What is not yours is not yours, Helen Oyeyemi · 2016
La première histoire de ce recueil donne le tournis par sa complexité, avec ses arcs narratifs qui se croisent et s'entrecroisent, s'éloignent et s'approchent, ses personnages qui se mêlent et ses descriptions atmosphériques. Chacune des nouvelles invite à être étudiée, explorée, disséquée, tout autant qu'elle invite à être admirée pour la beauté éclatante de sa prose et de son symbolisme. J'avais l'impression de marcher le long d'un couloir baroque et de remarquer des douzaines de portes entrouvertes de part et d'autre.

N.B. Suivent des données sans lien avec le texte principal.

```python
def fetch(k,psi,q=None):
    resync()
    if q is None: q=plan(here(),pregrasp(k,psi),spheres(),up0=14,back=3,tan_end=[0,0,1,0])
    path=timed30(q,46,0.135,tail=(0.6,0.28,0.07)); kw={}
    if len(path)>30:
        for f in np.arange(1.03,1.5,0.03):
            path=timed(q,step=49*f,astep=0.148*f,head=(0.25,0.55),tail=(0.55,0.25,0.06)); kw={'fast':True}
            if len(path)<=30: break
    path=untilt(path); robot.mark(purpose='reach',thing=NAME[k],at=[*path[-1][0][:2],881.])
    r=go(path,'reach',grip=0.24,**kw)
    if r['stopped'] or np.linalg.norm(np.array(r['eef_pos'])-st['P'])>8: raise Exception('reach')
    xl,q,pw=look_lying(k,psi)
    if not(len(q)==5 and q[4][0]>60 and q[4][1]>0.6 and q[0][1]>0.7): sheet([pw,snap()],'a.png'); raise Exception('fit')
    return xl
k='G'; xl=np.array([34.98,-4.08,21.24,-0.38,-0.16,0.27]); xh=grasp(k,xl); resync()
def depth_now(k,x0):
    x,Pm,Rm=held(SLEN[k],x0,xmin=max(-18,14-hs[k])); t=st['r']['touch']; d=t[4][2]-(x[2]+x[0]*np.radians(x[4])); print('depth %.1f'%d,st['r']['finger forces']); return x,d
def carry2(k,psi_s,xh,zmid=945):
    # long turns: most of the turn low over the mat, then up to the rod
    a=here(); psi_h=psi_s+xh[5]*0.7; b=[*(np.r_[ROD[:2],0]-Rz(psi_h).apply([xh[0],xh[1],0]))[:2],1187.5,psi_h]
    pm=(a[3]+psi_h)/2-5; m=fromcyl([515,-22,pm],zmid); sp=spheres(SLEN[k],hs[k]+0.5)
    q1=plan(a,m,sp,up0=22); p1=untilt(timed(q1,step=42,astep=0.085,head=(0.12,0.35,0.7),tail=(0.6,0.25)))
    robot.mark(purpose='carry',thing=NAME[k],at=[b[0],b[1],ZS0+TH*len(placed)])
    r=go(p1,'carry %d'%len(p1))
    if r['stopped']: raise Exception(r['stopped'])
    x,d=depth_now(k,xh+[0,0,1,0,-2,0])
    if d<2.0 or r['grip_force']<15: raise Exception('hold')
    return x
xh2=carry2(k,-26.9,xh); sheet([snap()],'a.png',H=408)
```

Je ne pouvais pas tourner la tête pour voir ce qui s'étendait au-delà, mais je savais que de nombreuses salles tout aussi somptueuses m'attendaient si je m'écartais un tant soit peu du chemin narratif principal.
L'écriture d'Oyeyemi a cette qualité hypnotique qui faisait que je n'avais pas toujours une conscience claire des choses que je lisais. C'est vraiment difficile à décrire. Je lisais une chose, et sans que je m'en aperçoive, le focus se déplaçait et je me trouvais à lire une chose totalement différente. Je n'ai pas réussi à garder trace de la plupart des avertissements de contenu, par exemple. Je suis désolée de cet avis très brouillon, mais ce recueil est un défi, dans le bon sens du terme.
Rep : personnages principaux queer (bi, lesbiennes, gays), personnages racisés.
CW : maladie en phase terminale. Mentions de suicide et de troubles de l'alimentation.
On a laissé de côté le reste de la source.